夏のボーナスは、とうとう カットどころか 支給ゼロだった。 俺は一応 これでもしがない課長で管理職だから、責任は重い。
このまま 最悪の状態が続けば、もしかすると うちの営業所は年末までで閉鎖…ってことにも なりかねない。
そうなれば、俺は 良くて転勤、悪ければ 解雇させられる可能性もある。」



「 …仕事が…上手く行ってなかったの?」



意外な話である。



だが、マキは 輸送関連大手の下請け会社勤め、まさか そんな話が 彼の口から飛び出すとは、ルリは予想も していない。



しかし、ルリの契約者にも多数居る、 運送関連会社の 不況による落ち込みぶりは、確かに 酷いものだ。


デフレによる 輸送運賃の低価格競争、下がらない軽油やガソリンの経費増大、ドライバーや営業社員の人員削減…などの厳しい話を、ルリは 日常的に 顧客から 耳にしていた。



全国的な不況の嵐は、ルリやマキの住む地方都市を、モロに直撃しているのである。



「 …それから 実はさ、俺んちの 16才の次男が、今年の春 高校入学して直ぐに、学校が合わない…って、勝手に退学しちまったんだ。
それで、夏から博○の 美容専門学校に 通いはじめた。
男の癖に オシャレばっかりする野郎でさ、メイクアップアーティストになりたいなんて 言いやがってね。 仕方なく 許したんだが、専門学校の入学金やなんやで、100万位 かかったよ。
私立高校の入学金は パア…、納めたばっかで、ドブに棄てたみたいなもんだった。
おかげで 親は、もう スカンピンなんだよ…(笑)」


マキは 寂しく笑ったが、ルリは とても笑える気持ちには ならなかった。



息子レイの 高校入学の頃、ルリも 離婚したばかりで 金銭的には 死ぬほど苦労していた。

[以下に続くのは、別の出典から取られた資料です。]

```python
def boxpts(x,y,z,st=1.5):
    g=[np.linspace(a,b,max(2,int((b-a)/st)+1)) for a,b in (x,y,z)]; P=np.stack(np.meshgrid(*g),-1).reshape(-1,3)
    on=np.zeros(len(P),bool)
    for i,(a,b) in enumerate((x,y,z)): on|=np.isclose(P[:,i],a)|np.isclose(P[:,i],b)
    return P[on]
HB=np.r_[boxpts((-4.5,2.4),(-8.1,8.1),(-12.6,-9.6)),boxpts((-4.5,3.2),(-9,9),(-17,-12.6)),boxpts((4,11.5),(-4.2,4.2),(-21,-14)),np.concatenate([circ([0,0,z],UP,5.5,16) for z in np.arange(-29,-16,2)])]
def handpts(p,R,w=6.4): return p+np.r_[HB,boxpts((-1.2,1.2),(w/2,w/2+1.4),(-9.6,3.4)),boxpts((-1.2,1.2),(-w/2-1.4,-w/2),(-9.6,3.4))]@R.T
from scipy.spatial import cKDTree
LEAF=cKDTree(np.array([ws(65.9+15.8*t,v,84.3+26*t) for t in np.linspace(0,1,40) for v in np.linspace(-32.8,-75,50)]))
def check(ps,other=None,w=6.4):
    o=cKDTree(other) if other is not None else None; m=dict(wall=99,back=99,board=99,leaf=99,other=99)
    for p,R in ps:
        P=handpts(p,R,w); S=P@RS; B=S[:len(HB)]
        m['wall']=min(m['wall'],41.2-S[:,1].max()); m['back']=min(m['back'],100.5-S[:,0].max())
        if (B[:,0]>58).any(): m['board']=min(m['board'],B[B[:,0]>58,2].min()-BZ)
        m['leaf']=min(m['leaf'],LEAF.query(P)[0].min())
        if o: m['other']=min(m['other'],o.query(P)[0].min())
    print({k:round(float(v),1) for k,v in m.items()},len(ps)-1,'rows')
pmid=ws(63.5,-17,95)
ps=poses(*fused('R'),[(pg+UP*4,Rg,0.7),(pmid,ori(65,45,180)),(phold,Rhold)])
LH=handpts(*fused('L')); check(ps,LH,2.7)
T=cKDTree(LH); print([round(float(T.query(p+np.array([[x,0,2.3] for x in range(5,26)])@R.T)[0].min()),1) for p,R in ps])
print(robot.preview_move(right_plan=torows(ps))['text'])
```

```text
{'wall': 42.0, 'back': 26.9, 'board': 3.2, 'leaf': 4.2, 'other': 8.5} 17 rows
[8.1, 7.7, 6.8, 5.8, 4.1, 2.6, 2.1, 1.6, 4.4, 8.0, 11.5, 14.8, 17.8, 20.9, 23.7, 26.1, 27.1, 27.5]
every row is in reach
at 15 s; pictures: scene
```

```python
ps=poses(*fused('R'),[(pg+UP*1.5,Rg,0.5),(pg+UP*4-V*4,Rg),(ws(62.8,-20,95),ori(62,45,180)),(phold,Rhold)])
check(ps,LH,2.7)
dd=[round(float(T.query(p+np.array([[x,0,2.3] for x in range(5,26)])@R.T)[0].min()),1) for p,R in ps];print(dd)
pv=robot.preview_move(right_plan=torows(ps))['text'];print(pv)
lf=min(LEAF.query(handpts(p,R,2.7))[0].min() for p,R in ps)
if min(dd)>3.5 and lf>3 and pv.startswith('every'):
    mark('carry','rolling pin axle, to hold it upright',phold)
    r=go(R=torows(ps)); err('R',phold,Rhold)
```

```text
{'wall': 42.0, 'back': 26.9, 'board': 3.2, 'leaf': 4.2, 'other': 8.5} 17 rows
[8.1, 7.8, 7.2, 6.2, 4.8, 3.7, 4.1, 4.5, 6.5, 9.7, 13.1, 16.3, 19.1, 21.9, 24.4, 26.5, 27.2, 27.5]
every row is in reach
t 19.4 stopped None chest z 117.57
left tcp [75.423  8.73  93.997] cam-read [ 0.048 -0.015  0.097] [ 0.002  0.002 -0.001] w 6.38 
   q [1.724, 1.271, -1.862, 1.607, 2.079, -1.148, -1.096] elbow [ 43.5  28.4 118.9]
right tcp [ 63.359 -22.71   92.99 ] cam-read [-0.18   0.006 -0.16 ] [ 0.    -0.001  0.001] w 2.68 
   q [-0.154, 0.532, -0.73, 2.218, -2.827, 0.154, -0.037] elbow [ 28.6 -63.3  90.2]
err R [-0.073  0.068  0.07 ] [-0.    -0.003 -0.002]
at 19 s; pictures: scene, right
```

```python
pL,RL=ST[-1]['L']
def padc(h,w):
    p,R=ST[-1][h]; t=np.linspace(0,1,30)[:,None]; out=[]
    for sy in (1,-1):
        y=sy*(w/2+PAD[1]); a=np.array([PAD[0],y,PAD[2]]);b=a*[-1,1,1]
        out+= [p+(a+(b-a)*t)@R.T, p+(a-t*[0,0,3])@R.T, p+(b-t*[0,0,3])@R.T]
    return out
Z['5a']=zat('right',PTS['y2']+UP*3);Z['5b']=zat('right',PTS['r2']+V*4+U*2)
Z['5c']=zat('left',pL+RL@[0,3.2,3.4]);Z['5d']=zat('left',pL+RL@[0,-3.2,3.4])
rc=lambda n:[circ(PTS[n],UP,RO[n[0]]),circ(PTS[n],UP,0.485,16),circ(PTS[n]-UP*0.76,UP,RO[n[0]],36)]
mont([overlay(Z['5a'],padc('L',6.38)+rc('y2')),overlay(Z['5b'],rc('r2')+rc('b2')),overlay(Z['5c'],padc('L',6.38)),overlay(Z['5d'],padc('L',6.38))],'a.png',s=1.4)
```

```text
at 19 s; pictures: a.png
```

レイは 幸い金のかからない息子だったから、ルリは 運良く 片親で なんとか切り抜けて来たが、マキは今 まさしく、 そんな庶民の親たちが味わう苦労に 直面しているのだ。



「 こうして 貴女に、 わざわざ 危険を侵して 遠距離を会いに来させていること…、俺は本当に、そんな自分が情けないと思う。
正直言って、往復のガソリン代も 高速料金も 惜しい。
今 俺は、とても 浮気なんか 出来る身分じゃないんだ。
自由なルリが うらやましいよ…。」



プライドが高く、常にスタイリッシュなマキが、初めてルリに見せる 哀れな男の顔であった。